Richard Dawkins introduced a revolutionary idea in his book The Extended Phenotype (it is by no means new; it was published in 1982, and the concept already appears in The Selfish Gene in 1976).

He explains how genes not only create our body but also influences our behaviour in a more determined way that could be imagined. The behaviour predefined in the genes is what he calls the extended phenotype (the phenotype being the physical expression of genes, or its observable characteristics).

Matt Ridley summarises and illustrates the notion eloquently in his book The Agile Gene (also published as Nature via Nurture) :

Quote Originally Posted by Matt Ridley, The Agile Gene, p139-140
The gene specifies how development occurs, and that in turn specifies how behaviour occurs. The spooky truth is dawning on scientists that they can regard behaviour as just an extreme form of development. The nest of a bird is just as much a product of its genes as its wings are. In my garden and all over Britain song thrushes line their nests with mud, blackbirds with grass, robins with hair, and chaffinches with feathers, generation after generation, because nest building is an expression of genes. Richard Dawkins coined the phrase "extended phenotype" for this idea.
If the look of a bird's nest is determined by the bird's genes, it would make sense that the same be true, at least to some extent, for human architectural and artistic styles. The main difference between birds and humans is that we can learn from others.
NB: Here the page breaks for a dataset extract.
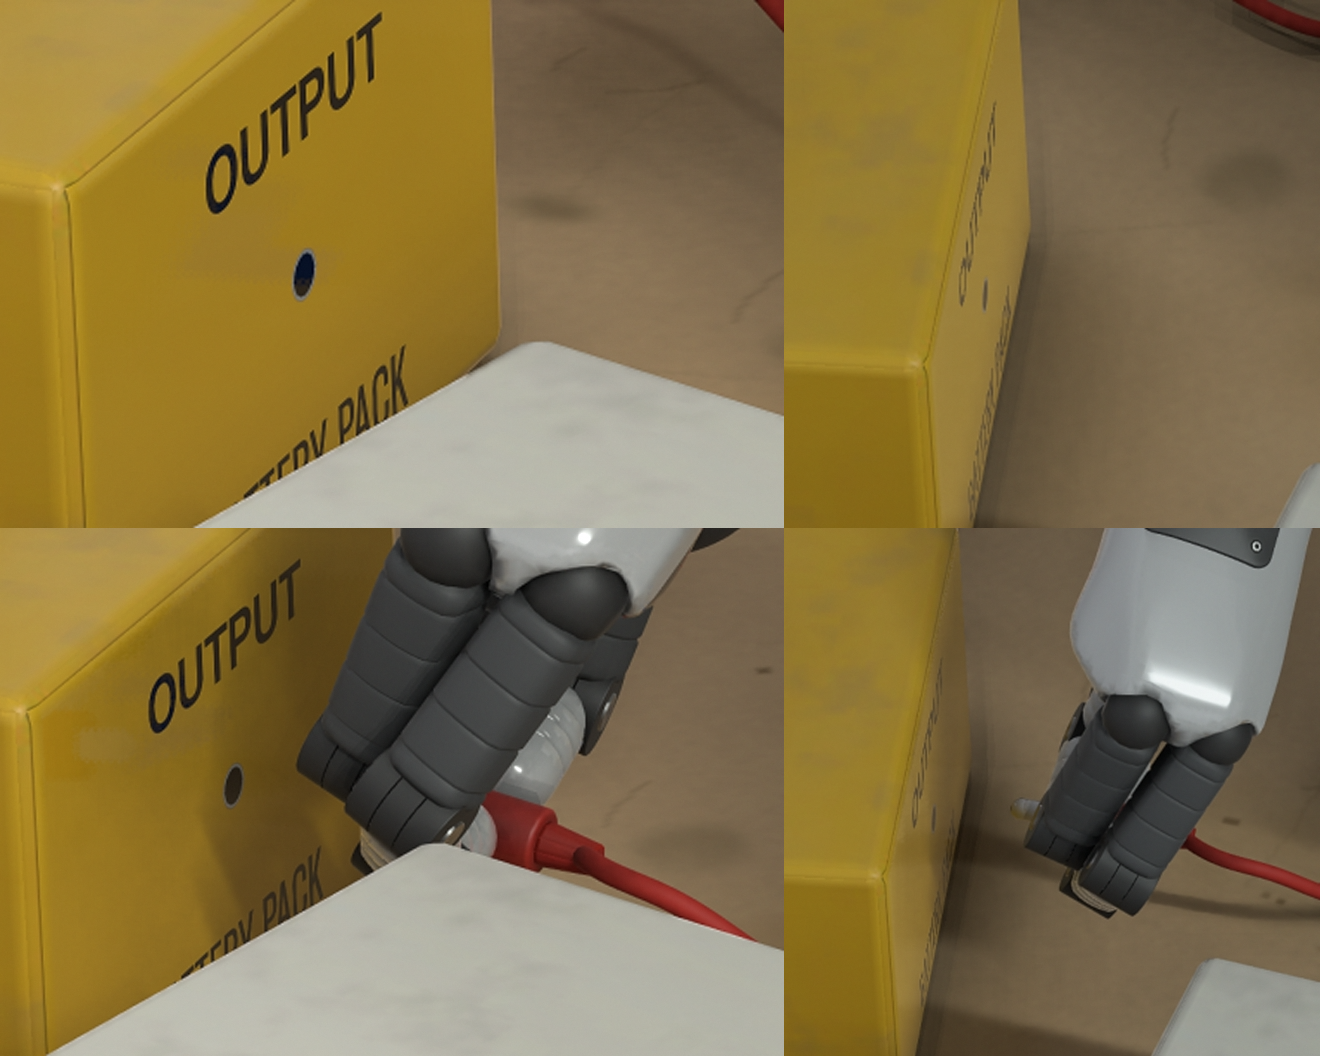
This would seem to be a good argument enough against an innate artistic sense. Yet, some people naturally prefer classical architecture since the very childhood, while others have an innate attraction for modern architecture.

Learning has permitted humans to improve their artistic styles over the ages. But the direction a particular culture is heading is relatively constant. The Chinese have built intrinsically Chinese roofs and statues for over two millennia. Europeans have built classical columns and friezes since the Antiquity. Indians have always had a predisposition for intricately carved sculptures, while the Japanese have always favoured simplicity and sobriety.

Although people are influenced by other cultures, sometimes import foreign styles as a form of exoticism, and experiment with new styles, there is a long-term trend attached to each civilization. This could also be why new artistic styles appear most regularly in cosmopolitan cities (think of New York, for instance) or countries where different populations mixed (the USA being the best example). Size and wealth isn't all that matters. Paris and Tokyo are much less cosmopolitan than New York, and their artists also tend to remain more along the classical lines of their respective culture.

The environment plays a part too. You cannot build marble columns where no marble is available. But whatever the construction material available, there is evidence of deep-rooted inter-ethnic differences in the way we perceive the world and express ourselves artistically. Try giving pencils to small children from Japan, India, Egypt, Norway and Congo and ask them to draw a pig (which maybe they will never have drawn before). The result is that the pig will look quite different in each ethnic group, although a pig looks pretty much the same everywhere, unlike, say, a house. You cannot impute those differences to nurture in small children that have never learn to draw a pig before. This is also a form of extended phenotype.